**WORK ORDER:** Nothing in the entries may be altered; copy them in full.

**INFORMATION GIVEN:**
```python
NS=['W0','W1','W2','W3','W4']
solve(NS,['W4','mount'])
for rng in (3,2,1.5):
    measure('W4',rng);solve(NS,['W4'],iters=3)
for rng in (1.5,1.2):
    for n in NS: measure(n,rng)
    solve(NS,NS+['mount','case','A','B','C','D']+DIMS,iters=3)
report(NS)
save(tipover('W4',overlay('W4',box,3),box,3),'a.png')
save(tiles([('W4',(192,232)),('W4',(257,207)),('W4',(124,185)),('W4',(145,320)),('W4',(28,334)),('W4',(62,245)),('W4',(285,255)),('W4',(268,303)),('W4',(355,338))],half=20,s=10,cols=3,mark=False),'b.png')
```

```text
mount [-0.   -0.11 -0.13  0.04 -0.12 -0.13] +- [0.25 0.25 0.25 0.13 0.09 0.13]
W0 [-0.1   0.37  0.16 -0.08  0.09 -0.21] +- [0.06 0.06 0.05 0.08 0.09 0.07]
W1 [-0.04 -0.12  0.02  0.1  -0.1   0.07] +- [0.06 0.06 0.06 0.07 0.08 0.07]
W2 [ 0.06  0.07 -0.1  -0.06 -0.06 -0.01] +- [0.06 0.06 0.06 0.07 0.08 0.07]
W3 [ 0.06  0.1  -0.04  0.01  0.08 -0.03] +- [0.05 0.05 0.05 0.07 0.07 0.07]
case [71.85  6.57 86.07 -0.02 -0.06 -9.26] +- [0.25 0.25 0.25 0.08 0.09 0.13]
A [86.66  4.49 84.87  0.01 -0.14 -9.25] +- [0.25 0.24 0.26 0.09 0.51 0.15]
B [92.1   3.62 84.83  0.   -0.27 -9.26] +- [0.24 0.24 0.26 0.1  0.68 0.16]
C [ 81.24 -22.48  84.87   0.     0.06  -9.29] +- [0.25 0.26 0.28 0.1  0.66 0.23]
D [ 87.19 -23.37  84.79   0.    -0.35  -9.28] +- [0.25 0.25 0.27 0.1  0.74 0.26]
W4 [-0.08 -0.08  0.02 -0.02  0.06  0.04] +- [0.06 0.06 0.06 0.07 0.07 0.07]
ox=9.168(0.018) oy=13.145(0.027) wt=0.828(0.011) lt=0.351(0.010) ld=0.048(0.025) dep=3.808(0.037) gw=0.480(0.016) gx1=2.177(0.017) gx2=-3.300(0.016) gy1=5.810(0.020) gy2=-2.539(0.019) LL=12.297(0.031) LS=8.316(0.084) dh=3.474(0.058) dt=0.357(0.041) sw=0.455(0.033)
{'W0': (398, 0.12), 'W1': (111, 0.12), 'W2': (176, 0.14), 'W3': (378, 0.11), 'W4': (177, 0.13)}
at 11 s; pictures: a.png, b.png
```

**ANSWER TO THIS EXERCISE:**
```python
NS=['W0','W1','W2','W3','W4']
solve(NS,['W4','mount'])
for rng in (3,2,1.5):
    measure('W4',rng);solve(NS,['W4'],iters=3)
for rng in (1.5,1.2):
    for n in NS: measure(n,rng)
    solve(NS,NS+['mount','case','A','B','C','D']+DIMS,iters=3)
report(NS)
save(tipover('W4',overlay('W4',box,3),box,3),'a.png')
save(tiles([('W4',(192,232)),('W4',(257,207)),('W4',(124,185)),('W4',(145,320)),('W4',(28,334)),('W4',(62,245)),('W4',(285,255)),('W4',(268,303)),('W4',(355,338))],half=20,s=10,cols=3,mark=False),'b.png')
```

```text
mount [-0.   -0.11 -0.13  0.04 -0.12 -0.13] +- [0.25 0.25 0.25 0.13 0.09 0.13]
W0 [-0.1   0.37  0.16 -0.08  0.09 -0.21] +- [0.06 0.06 0.05 0.08 0.09 0.07]
W1 [-0.04 -0.12  0.02  0.1  -0.1   0.07] +- [0.06 0.06 0.06 0.07 0.08 0.07]
W2 [ 0.06  0.07 -0.1  -0.06 -0.06 -0.01] +- [0.06 0.06 0.06 0.07 0.08 0.07]
W3 [ 0.06  0.1  -0.04  0.01  0.08 -0.03] +- [0.05 0.05 0.05 0.07 0.07 0.07]
case [71.85  6.57 86.07 -0.02 -0.06 -9.26] +- [0.25 0.25 0.25 0.08 0.09 0.13]
A [86.66  4.49 84.87  0.01 -0.14 -9.25] +- [0.25 0.24 0.26 0.09 0.51 0.15]
B [92.1   3.62 84.83  0.   -0.27 -9.26] +- [0.24 0.24 0.26 0.1  0.68 0.16]
C [ 81.24 -22.48  84.87   0.     0.06  -9.29] +- [0.25 0.26 0.28 0.1  0.66 0.23]
D [ 87.19 -23.37  84.79   0.    -0.35  -9.28] +- [0.25 0.25 0.27 0.1  0.74 0.26]
W4 [-0.08 -0.08  0.02 -0.02  0.06  0.04] +- [0.06 0.06 0.06 0.07 0.07 0.07]
ox=9.168(0.018) oy=13.145(0.027) wt=0.828(0.011) lt=0.351(0.010) ld=0.048(0.025) dep=3.808(0.037) gw=0.480(0.016) gx1=2.177(0.017) gx2=-3.300(0.016) gy1=5.810(0.020) gy2=-2.539(0.019) LL=12.297(0.031) LS=8.316(0.084) dh=3.474(0.058) dt=0.357(0.041) sw=0.455(0.033)
{'W0': (398, 0.12), 'W1': (111, 0.12), 'W2': (176, 0.14), 'W3': (378, 0.11), 'W4': (177, 0.13)}
at 11 s; pictures: a.png, b.png
```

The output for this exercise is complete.